Tell us a bit about why you became an artist?  Where did you study?  How long have you been in the industry and what is your main focus (sketches, comics, etc.)? Is there anything that a fan of your works wouldn’t know about you (that might surprise them)?

I absolutely love comic art. Ever since I was a little kid from a small town outside Squamish, BC, I was completely enamoured by Marvel and DC Comics, with X-Men and Green Lantern being my absolute faves. It wasn’t until I was in my very early teens that I realized drawing comics was actually a job. “People actually get paid to draw comics?!”. So becoming an artist was a huge dream for me. I never actually studied to become an artist…I just kept learning from my mistakes. To make a long story short, I actually got the opportunity I longed for and had the chance to illustrate some comics for Marvel Comics, not long after attending Wizard World Chicago Comic Con many years ago with sample pages in hand. Unfortunately, with a growing family in mind, I eventually had to leave comics to focus more of my work towards a full-time career as an illustrator for advertising agencies and for other notable clients such as the Toronto Raptors, which blessed me with the opportunity of creating all of the graffiti graphics and illustrations for their run in the 2016 NBA Playoffs. On a side note, I also created the illustrations on the special basketball shoes and cap given to Kobe Bryant from the Toronto Raptors as a special ‘Thank You’ gift commemorating his career in the NBA.

But my hiatus from comics didn’t last long as I started attending comic conventions several years ago, to get back into that creative mindset and to promote my artwork. Eventually my goal is towards self-publishing my own creator-owned pieces of work.

When did you start attending conventions as an artist?

I started approximately 3 years ago from this year’s Fan Expo Canada in Toronto. I didn’t start until I came across a lot of postings in social media from other artists promoting their artwork at comic cons. It was at this point I began to wonder why I wasn’t doing this and to this day I wish I had started much earlier.

How many do you go to a year?

I go to roughly 7 cons a year, mostly within Ontario with Montreal Comic Con and Vancouver Fan Expo being the only cons further out. I would like to eventually branch out to the US cons, however.

Have conventions changed when it comes to how they promote artists? (are they more supportive than they used to be or has it stayed the same?)

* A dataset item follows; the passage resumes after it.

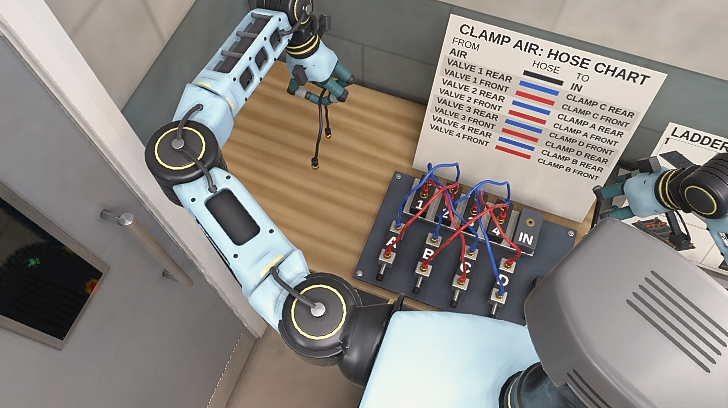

I’m finding a lot of cons have grown to include different genres with celebrities, voice actors and cosplayers…so there’s always a worry that this would lessen the focus on how artists are promoted. And I guess it would be easy to feel lost in this melting pot but I’ve had the pleasure of talking to a lot of people who have visited my table say that coming to Artist Alley is what they always look forward to coming to…so that’s a great thing to hear.

..and along that idea….

Do you see a difference in how convention organizers support different artists (such as independent artists vs. featured artists) or is everyone treated the same?

I can’t say for certain if there is a difference in how cons support different artists, but my thoughts would probably ring towards featured artists being noticeably treated better as they would be more of a draw towards getting more attendees in the door.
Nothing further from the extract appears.